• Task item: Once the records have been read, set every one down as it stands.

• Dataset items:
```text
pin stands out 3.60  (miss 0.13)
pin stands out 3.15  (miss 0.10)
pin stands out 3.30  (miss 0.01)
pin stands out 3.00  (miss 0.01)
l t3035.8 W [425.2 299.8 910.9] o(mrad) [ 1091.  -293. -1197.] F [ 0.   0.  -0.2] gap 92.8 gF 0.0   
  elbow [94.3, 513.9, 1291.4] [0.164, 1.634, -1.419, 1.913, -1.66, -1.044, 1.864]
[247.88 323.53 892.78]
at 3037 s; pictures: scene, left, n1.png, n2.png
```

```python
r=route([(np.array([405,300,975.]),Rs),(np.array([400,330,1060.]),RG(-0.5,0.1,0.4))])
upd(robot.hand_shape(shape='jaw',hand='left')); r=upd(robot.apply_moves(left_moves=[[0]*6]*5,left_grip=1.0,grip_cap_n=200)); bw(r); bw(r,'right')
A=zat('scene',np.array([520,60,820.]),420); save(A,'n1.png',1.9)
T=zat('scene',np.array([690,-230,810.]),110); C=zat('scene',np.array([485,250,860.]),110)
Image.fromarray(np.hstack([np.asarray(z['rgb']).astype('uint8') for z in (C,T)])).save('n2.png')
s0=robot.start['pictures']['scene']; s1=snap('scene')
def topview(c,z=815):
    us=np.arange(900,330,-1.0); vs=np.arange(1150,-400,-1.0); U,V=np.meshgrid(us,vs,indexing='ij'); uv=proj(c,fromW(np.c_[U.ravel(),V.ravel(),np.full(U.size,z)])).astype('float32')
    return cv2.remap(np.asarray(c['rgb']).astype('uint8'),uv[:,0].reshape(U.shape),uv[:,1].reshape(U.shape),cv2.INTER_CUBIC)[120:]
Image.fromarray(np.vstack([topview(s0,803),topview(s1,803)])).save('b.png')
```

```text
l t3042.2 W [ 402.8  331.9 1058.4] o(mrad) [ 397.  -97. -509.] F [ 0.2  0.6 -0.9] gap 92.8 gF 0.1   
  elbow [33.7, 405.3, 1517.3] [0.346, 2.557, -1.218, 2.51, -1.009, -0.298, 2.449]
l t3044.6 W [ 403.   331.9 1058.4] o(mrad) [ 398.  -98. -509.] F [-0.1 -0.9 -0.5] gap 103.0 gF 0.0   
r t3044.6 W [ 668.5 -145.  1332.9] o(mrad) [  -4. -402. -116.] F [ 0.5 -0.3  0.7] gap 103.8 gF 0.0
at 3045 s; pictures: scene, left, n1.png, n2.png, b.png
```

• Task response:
```text
pin stands out 3.60  (miss 0.13)
pin stands out 3.15  (miss 0.10)
pin stands out 3.30  (miss 0.01)
pin stands out 3.00  (miss 0.01)
l t3035.8 W [425.2 299.8 910.9] o(mrad) [ 1091.  -293. -1197.] F [ 0.   0.  -0.2] gap 92.8 gF 0.0   
  elbow [94.3, 513.9, 1291.4] [0.164, 1.634, -1.419, 1.913, -1.66, -1.044, 1.864]
[247.88 323.53 892.78]
at 3037 s; pictures: scene, left, n1.png, n2.png
```

```python
r=route([(np.array([405,300,975.]),Rs),(np.array([400,330,1060.]),RG(-0.5,0.1,0.4))])
upd(robot.hand_shape(shape='jaw',hand='left')); r=upd(robot.apply_moves(left_moves=[[0]*6]*5,left_grip=1.0,grip_cap_n=200)); bw(r); bw(r,'right')
A=zat('scene',np.array([520,60,820.]),420); save(A,'n1.png',1.9)
T=zat('scene',np.array([690,-230,810.]),110); C=zat('scene',np.array([485,250,860.]),110)
Image.fromarray(np.hstack([np.asarray(z['rgb']).astype('uint8') for z in (C,T)])).save('n2.png')
s0=robot.start['pictures']['scene']; s1=snap('scene')
def topview(c,z=815):
    us=np.arange(900,330,-1.0); vs=np.arange(1150,-400,-1.0); U,V=np.meshgrid(us,vs,indexing='ij'); uv=proj(c,fromW(np.c_[U.ravel(),V.ravel(),np.full(U.size,z)])).astype('float32')
    return cv2.remap(np.asarray(c['rgb']).astype('uint8'),uv[:,0].reshape(U.shape),uv[:,1].reshape(U.shape),cv2.INTER_CUBIC)[120:]
Image.fromarray(np.vstack([topview(s0,803),topview(s1,803)])).save('b.png')
```

```text
l t3042.2 W [ 402.8  331.9 1058.4] o(mrad) [ 397.  -97. -509.] F [ 0.2  0.6 -0.9] gap 92.8 gF 0.1   
  elbow [33.7, 405.3, 1517.3] [0.346, 2.557, -1.218, 2.51, -1.009, -0.298, 2.449]
l t3044.6 W [ 403.   331.9 1058.4] o(mrad) [ 398.  -98. -509.] F [-0.1 -0.9 -0.5] gap 103.0 gF 0.0   
r t3044.6 W [ 668.5 -145.  1332.9] o(mrad) [  -4. -402. -116.] F [ 0.5 -0.3  0.7] gap 103.8 gF 0.0
at 3045 s; pictures: scene, left, n1.png, n2.png, b.png
```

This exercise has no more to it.